Pemko Pekanbaru Gandeng DKI Jakarta Atasi Banjir, Pembangunan Jalan Tetap Berjalan


Rabu, 01 Oktober 2025 - 18:03:10 WIB
Pemko Pekanbaru Gandeng DKI Jakarta Atasi Banjir, Pembangunan Jalan Tetap Berjalan

RIAUIN.COM - Pemerintah Kota Pekanbaru terus melanjutkan berbagai program pembangunan yang bersumber dari pemerintah pusat.

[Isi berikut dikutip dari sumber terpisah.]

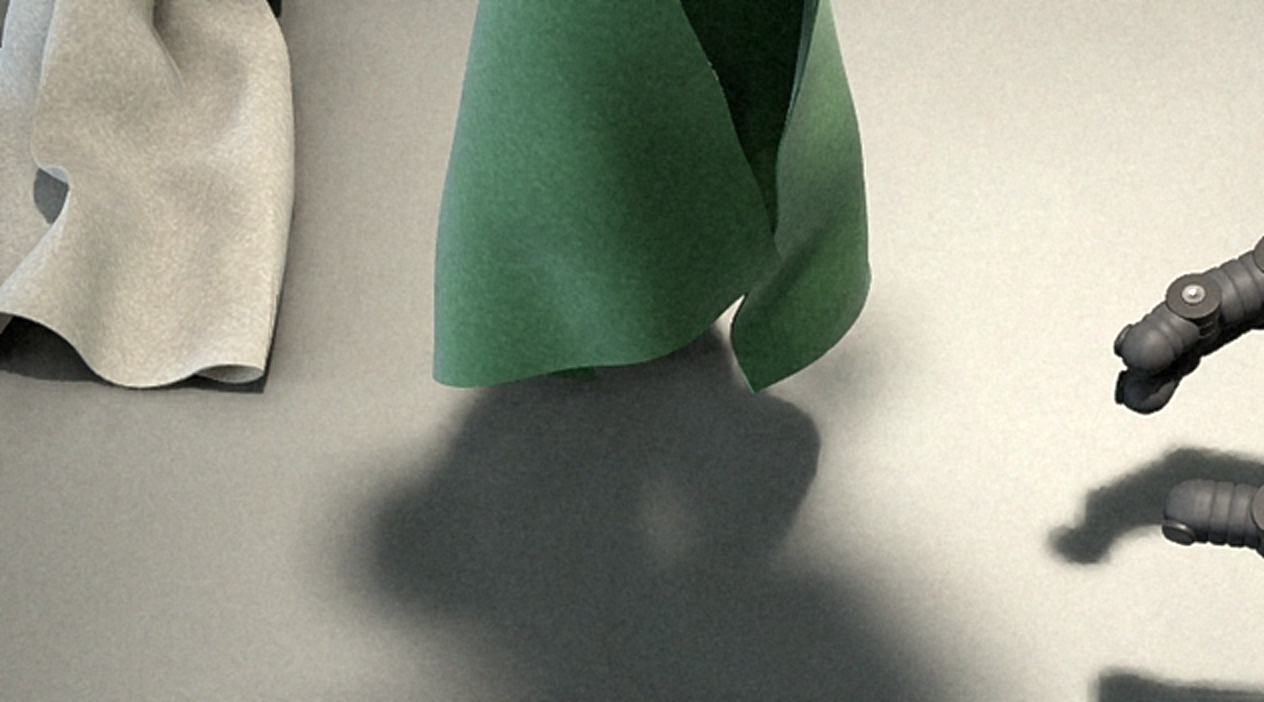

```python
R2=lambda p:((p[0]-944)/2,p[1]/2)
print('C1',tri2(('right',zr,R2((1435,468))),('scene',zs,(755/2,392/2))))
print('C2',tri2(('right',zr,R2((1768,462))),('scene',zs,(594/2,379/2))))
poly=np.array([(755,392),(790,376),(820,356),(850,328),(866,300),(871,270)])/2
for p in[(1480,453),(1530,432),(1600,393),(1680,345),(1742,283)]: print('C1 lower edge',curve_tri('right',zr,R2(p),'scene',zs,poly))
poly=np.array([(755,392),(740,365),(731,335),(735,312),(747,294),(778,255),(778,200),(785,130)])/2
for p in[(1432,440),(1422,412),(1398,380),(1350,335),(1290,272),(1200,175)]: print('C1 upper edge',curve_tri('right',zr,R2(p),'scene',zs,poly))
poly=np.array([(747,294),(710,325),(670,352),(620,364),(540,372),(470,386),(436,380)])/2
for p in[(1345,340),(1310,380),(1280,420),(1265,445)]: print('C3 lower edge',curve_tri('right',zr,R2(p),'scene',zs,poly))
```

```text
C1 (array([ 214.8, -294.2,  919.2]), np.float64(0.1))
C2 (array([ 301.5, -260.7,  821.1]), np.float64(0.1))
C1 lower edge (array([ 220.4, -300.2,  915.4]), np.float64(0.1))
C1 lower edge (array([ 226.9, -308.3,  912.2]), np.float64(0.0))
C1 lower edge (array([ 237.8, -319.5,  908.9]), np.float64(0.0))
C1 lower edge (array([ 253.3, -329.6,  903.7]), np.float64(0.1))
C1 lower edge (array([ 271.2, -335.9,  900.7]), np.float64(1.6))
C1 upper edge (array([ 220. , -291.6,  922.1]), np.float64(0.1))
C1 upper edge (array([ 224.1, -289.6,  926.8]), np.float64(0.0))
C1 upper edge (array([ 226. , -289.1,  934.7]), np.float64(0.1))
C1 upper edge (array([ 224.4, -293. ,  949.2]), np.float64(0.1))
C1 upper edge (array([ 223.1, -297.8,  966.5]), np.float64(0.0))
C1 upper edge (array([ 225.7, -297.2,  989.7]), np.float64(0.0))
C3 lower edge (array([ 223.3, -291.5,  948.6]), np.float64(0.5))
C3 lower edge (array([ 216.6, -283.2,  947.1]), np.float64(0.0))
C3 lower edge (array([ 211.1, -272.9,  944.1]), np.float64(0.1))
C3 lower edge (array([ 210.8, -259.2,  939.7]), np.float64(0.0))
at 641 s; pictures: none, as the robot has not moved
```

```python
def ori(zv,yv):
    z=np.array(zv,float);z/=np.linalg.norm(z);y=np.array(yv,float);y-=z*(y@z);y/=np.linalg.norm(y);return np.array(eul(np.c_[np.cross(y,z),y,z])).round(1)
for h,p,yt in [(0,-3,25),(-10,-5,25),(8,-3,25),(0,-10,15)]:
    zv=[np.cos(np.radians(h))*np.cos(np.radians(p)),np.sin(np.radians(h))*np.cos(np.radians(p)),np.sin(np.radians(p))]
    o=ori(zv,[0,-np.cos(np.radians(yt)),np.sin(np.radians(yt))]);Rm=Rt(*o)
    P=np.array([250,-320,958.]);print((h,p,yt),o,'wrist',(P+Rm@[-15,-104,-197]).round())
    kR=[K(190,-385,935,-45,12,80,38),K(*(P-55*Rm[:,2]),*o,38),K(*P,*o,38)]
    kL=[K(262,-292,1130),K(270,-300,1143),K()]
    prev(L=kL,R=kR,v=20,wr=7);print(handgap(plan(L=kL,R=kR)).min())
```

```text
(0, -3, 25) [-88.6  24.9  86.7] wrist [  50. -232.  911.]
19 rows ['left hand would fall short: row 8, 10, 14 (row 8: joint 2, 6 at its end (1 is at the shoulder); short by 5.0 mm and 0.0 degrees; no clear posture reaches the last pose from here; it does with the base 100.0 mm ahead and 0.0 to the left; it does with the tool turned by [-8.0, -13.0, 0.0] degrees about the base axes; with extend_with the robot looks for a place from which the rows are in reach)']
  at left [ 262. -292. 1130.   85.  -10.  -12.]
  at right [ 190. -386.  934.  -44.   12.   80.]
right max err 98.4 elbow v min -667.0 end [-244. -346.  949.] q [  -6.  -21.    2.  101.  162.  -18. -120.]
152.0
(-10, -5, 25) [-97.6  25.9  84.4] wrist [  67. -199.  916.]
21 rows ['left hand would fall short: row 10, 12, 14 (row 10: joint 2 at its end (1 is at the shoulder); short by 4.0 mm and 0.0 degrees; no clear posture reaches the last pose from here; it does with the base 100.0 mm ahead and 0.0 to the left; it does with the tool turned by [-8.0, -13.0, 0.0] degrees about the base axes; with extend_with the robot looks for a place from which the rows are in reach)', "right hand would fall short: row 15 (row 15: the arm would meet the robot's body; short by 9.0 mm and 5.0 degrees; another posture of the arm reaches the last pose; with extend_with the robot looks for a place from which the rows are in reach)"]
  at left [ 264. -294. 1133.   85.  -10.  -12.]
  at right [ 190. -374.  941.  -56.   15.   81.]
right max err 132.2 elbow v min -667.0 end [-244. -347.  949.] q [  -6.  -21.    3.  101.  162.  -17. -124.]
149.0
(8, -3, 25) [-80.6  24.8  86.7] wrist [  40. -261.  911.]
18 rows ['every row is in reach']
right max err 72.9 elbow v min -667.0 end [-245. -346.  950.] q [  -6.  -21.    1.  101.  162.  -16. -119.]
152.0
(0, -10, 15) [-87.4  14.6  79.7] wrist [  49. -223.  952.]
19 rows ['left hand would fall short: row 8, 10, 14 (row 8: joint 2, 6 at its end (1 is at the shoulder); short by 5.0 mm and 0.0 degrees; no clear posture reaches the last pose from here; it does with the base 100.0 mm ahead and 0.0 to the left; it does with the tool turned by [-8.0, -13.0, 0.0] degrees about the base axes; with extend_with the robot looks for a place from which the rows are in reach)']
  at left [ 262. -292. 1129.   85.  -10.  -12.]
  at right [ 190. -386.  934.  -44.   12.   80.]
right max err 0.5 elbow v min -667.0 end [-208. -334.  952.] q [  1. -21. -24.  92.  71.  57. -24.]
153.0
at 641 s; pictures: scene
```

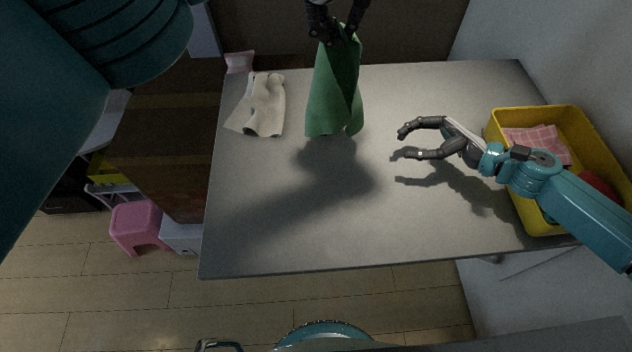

Salah satu proyek besar yang menjadi perhatian saat ini adalah pembangunan Jalan 70 yang berada di depan kawasan perkantoran Tenayan Raya.

Wali Kota Pekanbaru Agung Nugroho menyampaikan usai mengikuti upacara Hari Kesaktian Pancasila di lapangan Gedung Utama Kompleks Perkantoran Tenayan Raya, Rabu (1/10/2025), bahwa selain fokus pada pembangunan jalan, penanganan banjir juga menjadi agenda penting yang akan dituntaskan.

Untuk mengatasi persoalan tersebut, Pemko Pekanbaru akan menjalin kerja sama dengan Pemerintah Provinsi DKI Jakarta melalui penandatanganan nota kesepahaman atau MoU.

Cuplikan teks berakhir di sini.